Desde 2002, fecha de estreno de Callas Forever (Callas Forever), su último trabajo para la gran pantalla, impulsado en buena medida por la profunda veneración personal que le dispensó siempre a la mítica soprano griega, la figura de Franco Zeffirelli había quedado opacada, no tanto por su retirada voluntaria de los platós como por el inesperado giro que había tomado su carrera cinematográfica en las décadas de los ochenta y noventa con títulos tan notoriamente desnortados como Campeón, versión edulcorada del formidable melodrama homónimo que el gran King Vidor dirigió para la Metro en 1931 con un excelente Wallace Beery en el papel de un ex boxeador profesional en pleno proceso de redención por sus excesos etílicos y por su persistente abandono de sus responsabilidades familiares; Amor sin fin (Endless Love, 1988), inconfesada secuela de Love Story (Love Story, 1970), cuyo enorme éxito popular no la eximía de la irritante carga de sensiblería que arrastraban sus remilgadas imágenes, ni de la presencia inane de una jovencísima Brooke Shields batallando infructuosamente por un amor incomprendido; Jane Eyre (Jane Eyre, 1988), enésima adaptación de la mítica novela homónima de Charlotte Brönte cuyo lujoso reparto, encabezado por William Hurt, Charlotte Gainsbourg y Geraldine Chaplin, así como su cuidadísima ambientación consiguen solapar un guion de muy corto alcance, o Té con Mussollini (Tea with Mussollini, 1998), comedia evocadora de la infancia del cineasta cuyo único interés reside en su excelente banda sonora y en la meritoria interpretación de actrices del renombre de Maggie Smith, Joan Plowright, Cher y Lily Tomlin.
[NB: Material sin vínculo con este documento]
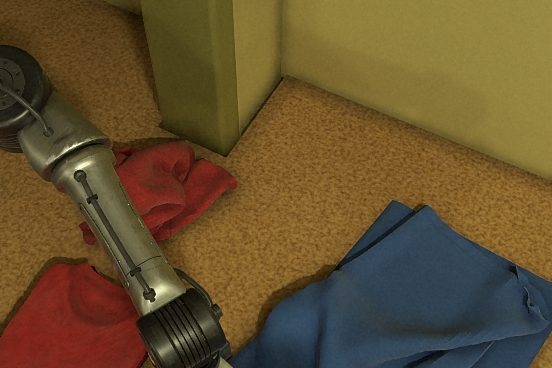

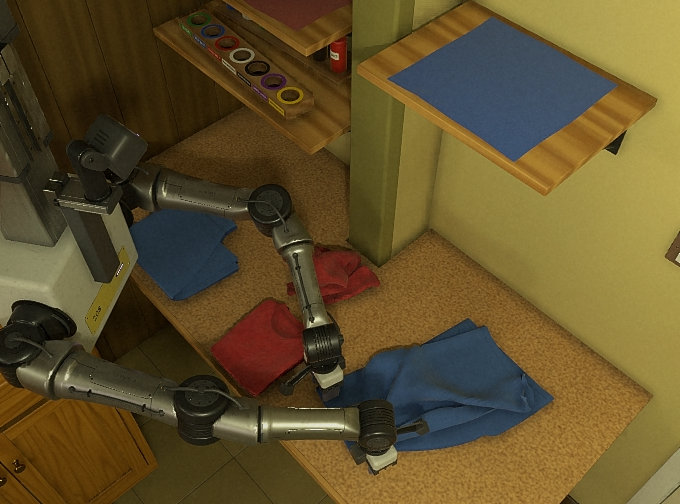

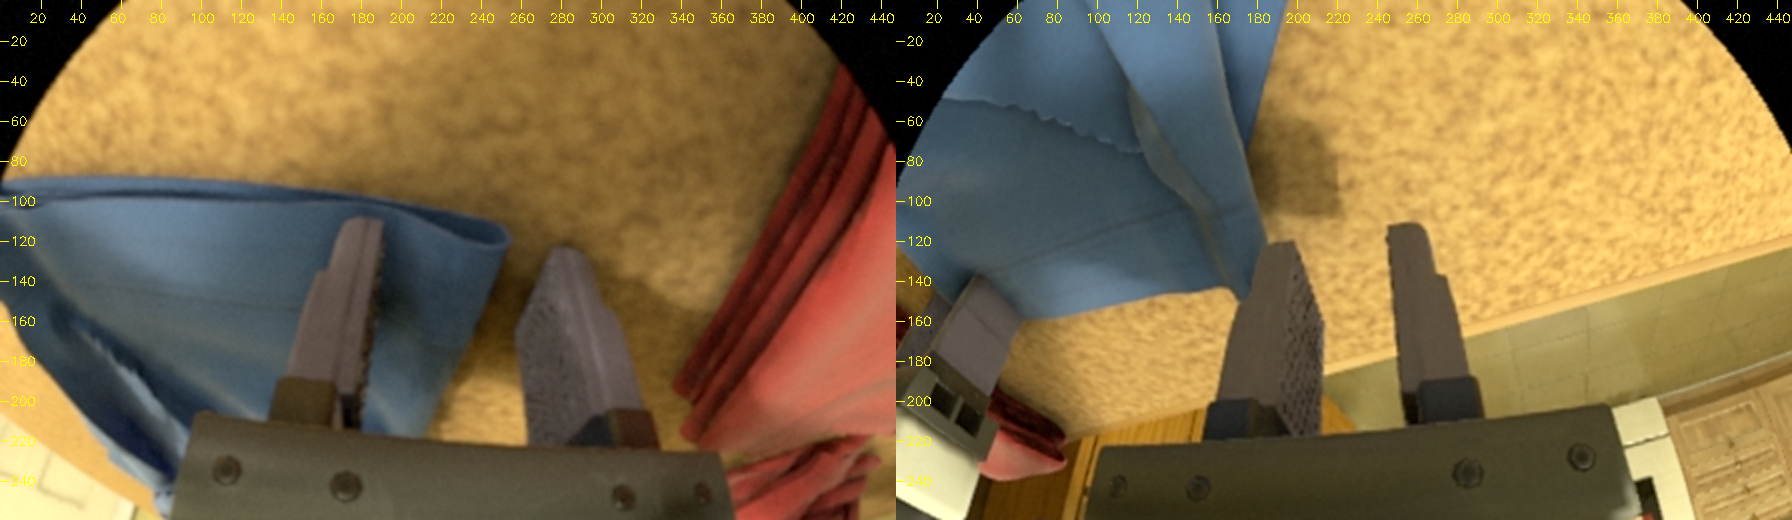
En contraposición con el rigor estético y el equilibrio dramático que ofrecen películas tan admirables como Romeo y Julieta (Rome and Juliet, 1968), probablemente la versión cinematográfica más pulida y conmovedora de la popular tragedia de Shakespeare; La mujer indomable (The Taming of the Shrew, 1967), otra prueba de la habilidad de Zeffirelli para envolver de refinada belleza y de originalidad escenográfica el abigarrado universo shakespeariano, y sin caer en el exasperante manierismo que gobernó sus últimos años de carrera; Hermano Sol, Hermana Luna (Fratello Sole, Sorella Luna, 1972), irreprochable puesta en imágenes de la humilde biografía de Francisco de Asís, a partir de un sólido guion de Suso Chechi D'Amico y Lina Wertmüller, donde Zeffirelli se muestra insospechadamente equilibrado y austero en el campo formal; La Traviata (La Traviata, 1983), impecable adaptación de la legendaria ópera homónima de Giuseppe Verdi, con Plácido Domingo en el papel de Alfredo Germont y Teresa Stratas en el de la desdichada Violeta Valéry, es considerada, y con razón, como una de sus escasas obras maestras, y la pieza que mejor define el estilo, a ratos ampuloso a ratos fascinante, de este verso suelto del gran cine italiano de la posguerra al que le debemos, no obstante, algunas de las adaptaciones operísticas más rutilantes, bellas e inolvidables de todos los tiempos.